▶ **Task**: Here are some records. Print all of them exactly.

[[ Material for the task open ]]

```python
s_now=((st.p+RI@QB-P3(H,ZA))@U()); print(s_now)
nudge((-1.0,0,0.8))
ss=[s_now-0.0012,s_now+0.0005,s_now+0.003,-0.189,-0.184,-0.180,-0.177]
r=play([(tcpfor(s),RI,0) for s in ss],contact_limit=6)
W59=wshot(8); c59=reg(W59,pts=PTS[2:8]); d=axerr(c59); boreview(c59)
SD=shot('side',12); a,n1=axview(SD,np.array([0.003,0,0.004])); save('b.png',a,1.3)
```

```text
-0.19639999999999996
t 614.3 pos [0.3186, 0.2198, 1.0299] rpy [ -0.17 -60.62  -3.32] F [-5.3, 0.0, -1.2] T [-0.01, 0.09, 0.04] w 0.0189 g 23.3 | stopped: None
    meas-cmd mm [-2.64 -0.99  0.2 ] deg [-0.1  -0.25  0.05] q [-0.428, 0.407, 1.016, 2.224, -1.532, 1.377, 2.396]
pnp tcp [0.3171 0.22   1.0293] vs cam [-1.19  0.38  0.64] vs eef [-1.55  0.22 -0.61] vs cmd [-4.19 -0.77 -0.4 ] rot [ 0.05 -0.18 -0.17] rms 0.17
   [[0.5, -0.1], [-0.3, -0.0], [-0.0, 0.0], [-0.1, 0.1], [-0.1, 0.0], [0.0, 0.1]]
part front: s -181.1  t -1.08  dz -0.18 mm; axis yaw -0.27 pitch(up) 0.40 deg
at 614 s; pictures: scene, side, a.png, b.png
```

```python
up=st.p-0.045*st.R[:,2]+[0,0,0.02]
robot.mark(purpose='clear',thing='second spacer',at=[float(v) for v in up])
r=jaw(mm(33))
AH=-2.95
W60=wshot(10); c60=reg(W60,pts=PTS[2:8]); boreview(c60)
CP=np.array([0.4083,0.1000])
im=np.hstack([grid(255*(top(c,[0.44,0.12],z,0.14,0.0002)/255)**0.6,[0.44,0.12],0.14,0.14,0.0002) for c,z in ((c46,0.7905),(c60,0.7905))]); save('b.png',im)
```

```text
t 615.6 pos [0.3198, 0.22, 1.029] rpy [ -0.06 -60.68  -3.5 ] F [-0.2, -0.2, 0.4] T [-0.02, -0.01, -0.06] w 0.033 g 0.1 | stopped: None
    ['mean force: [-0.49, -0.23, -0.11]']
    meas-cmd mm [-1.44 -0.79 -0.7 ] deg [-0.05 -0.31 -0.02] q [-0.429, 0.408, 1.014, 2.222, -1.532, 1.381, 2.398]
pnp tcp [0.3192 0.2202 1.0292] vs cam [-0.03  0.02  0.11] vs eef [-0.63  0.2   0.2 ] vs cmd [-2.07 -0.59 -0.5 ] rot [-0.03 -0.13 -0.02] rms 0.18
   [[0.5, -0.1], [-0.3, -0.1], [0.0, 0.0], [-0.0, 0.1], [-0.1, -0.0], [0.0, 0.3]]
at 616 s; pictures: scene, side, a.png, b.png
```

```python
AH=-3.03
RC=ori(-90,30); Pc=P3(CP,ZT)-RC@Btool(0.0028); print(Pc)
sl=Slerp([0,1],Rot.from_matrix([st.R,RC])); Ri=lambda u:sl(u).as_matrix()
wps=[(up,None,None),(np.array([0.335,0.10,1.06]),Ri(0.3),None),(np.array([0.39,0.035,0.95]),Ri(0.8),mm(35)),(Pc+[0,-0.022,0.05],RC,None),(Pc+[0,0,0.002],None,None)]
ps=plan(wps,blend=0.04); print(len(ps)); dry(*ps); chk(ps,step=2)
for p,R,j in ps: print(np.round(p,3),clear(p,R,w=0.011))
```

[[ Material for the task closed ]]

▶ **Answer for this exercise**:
```python
s_now=((st.p+RI@QB-P3(H,ZA))@U()); print(s_now)
nudge((-1.0,0,0.8))
ss=[s_now-0.0012,s_now+0.0005,s_now+0.003,-0.189,-0.184,-0.180,-0.177]
r=play([(tcpfor(s),RI,0) for s in ss],contact_limit=6)
W59=wshot(8); c59=reg(W59,pts=PTS[2:8]); d=axerr(c59); boreview(c59)
SD=shot('side',12); a,n1=axview(SD,np.array([0.003,0,0.004])); save('b.png',a,1.3)
```

```text
-0.19639999999999996
t 614.3 pos [0.3186, 0.2198, 1.0299] rpy [ -0.17 -60.62  -3.32] F [-5.3, 0.0, -1.2] T [-0.01, 0.09, 0.04] w 0.0189 g 23.3 | stopped: None
    meas-cmd mm [-2.64 -0.99  0.2 ] deg [-0.1  -0.25  0.05] q [-0.428, 0.407, 1.016, 2.224, -1.532, 1.377, 2.396]
pnp tcp [0.3171 0.22   1.0293] vs cam [-1.19  0.38  0.64] vs eef [-1.55  0.22 -0.61] vs cmd [-4.19 -0.77 -0.4 ] rot [ 0.05 -0.18 -0.17] rms 0.17
   [[0.5, -0.1], [-0.3, -0.0], [-0.0, 0.0], [-0.1, 0.1], [-0.1, 0.0], [0.0, 0.1]]
part front: s -181.1  t -1.08  dz -0.18 mm; axis yaw -0.27 pitch(up) 0.40 deg
at 614 s; pictures: scene, side, a.png, b.png
```

```python
up=st.p-0.045*st.R[:,2]+[0,0,0.02]
robot.mark(purpose='clear',thing='second spacer',at=[float(v) for v in up])
r=jaw(mm(33))
AH=-2.95
W60=wshot(10); c60=reg(W60,pts=PTS[2:8]); boreview(c60)
CP=np.array([0.4083,0.1000])
im=np.hstack([grid(255*(top(c,[0.44,0.12],z,0.14,0.0002)/255)**0.6,[0.44,0.12],0.14,0.14,0.0002) for c,z in ((c46,0.7905),(c60,0.7905))]); save('b.png',im)
```

```text
t 615.6 pos [0.3198, 0.22, 1.029] rpy [ -0.06 -60.68  -3.5 ] F [-0.2, -0.2, 0.4] T [-0.02, -0.01, -0.06] w 0.033 g 0.1 | stopped: None
    ['mean force: [-0.49, -0.23, -0.11]']
    meas-cmd mm [-1.44 -0.79 -0.7 ] deg [-0.05 -0.31 -0.02] q [-0.429, 0.408, 1.014, 2.222, -1.532, 1.381, 2.398]
pnp tcp [0.3192 0.2202 1.0292] vs cam [-0.03  0.02  0.11] vs eef [-0.63  0.2   0.2 ] vs cmd [-2.07 -0.59 -0.5 ] rot [-0.03 -0.13 -0.02] rms 0.18
   [[0.5, -0.1], [-0.3, -0.1], [0.0, 0.0], [-0.0, 0.1], [-0.1, -0.0], [0.0, 0.3]]
at 616 s; pictures: scene, side, a.png, b.png
```

```python
AH=-3.03
RC=ori(-90,30); Pc=P3(CP,ZT)-RC@Btool(0.0028); print(Pc)
sl=Slerp([0,1],Rot.from_matrix([st.R,RC])); Ri=lambda u:sl(u).as_matrix()
wps=[(up,None,None),(np.array([0.335,0.10,1.06]),Ri(0.3),None),(np.array([0.39,0.035,0.95]),Ri(0.8),mm(35)),(Pc+[0,-0.022,0.05],RC,None),(Pc+[0,0,0.002],None,None)]
ps=plan(wps,blend=0.04); print(len(ps)); dry(*ps); chk(ps,step=2)
for p,R,j in ps: print(np.round(p,3),clear(p,R,w=0.011))
```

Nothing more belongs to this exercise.